Boomers stay put when the market fluctuatesBlog added by Emily Zulz on February 8, 2016
Emily Zulz

Emily Zulz

Joined: July 30, 2015

What do baby boomers do when the market fluctuates?

Most of them do nothing, according to a new study from American Funds.

American Funds, a family of mutual funds from Capital Group, interviewed U.S. adults age 50 years or older who have at least $100,000 in investable assets and found that many make an investment plan and stick to it.

Of the total 1,035 respondents that participated in the survey, 69 percent are “long-term investors who understand market fluctuations are natural,” the report says.

This week alone has already seen its fair share of market fluctuations.

When asked about their general expectations over the next 10 years, many of these older investors said they expect it to go higher but with significant volatility.
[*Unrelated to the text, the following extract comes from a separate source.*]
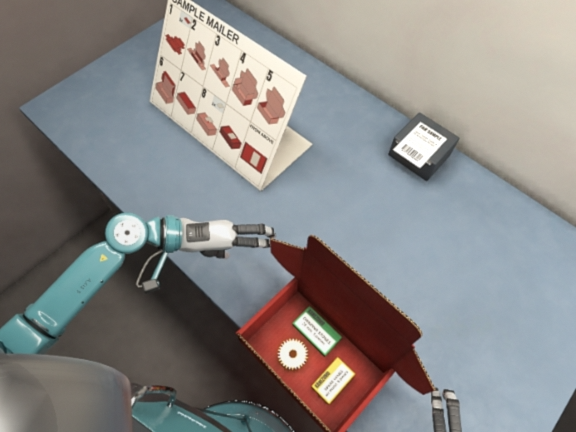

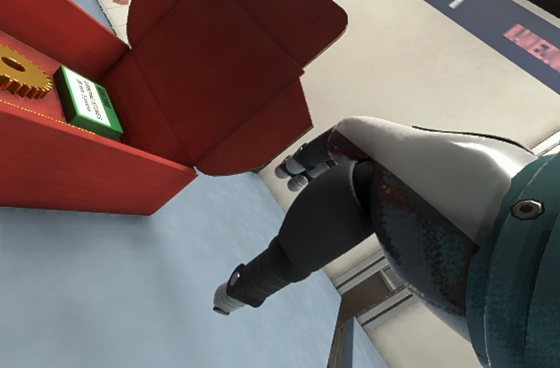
According to the the survey, 58 percent expect the market to climb in the next decade, averaging single-digit annual returns or performing as well as the bull market of the past five years.
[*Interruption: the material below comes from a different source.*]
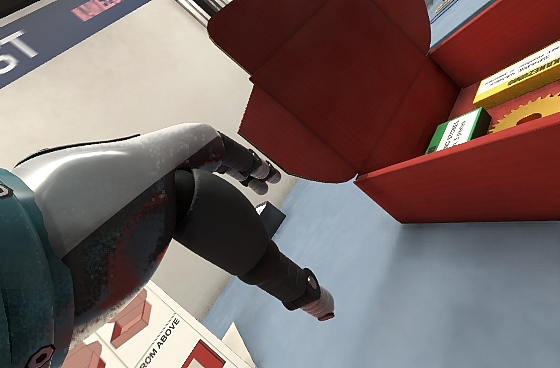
The survey finds that three in 10 investors are “bracing for a bumpier ride over the next decade,” with market corrections and a potential crash resulting in lower returns relative to historical averages.
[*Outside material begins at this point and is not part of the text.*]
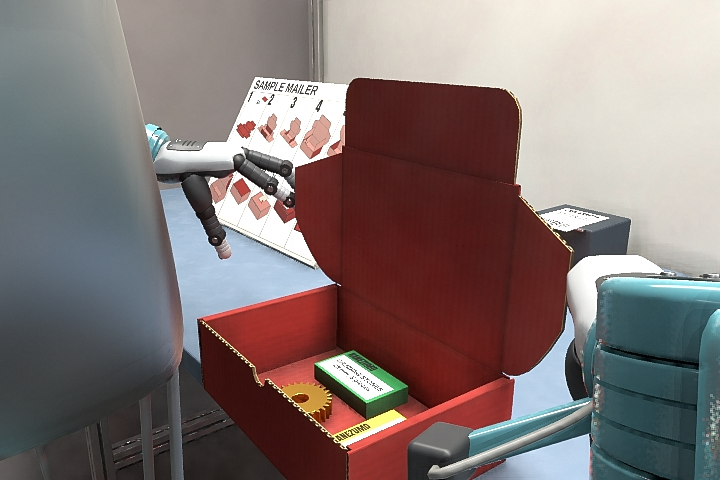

“But these investors do not change their plans when the market fluctuates,” according to American Funds’ “The Wisdom of Experience” report. “The long-term focus holds true across all the investors we surveyed, with older, wealthier and male investors voicing the most commitment to sticking to a long-term plan and strategy,”

Interestingly, the survey finds that wealthier investors are more likely to stick with their investment plan than those with less wealth.

According to the survey, 76 percent of the investors with $1 million or more in assets stick to their investment strategy – which is more than people with $500,000 or more in assets (68 percent) and more than those who have between $100,000 and $500,000 in assets (58 percent).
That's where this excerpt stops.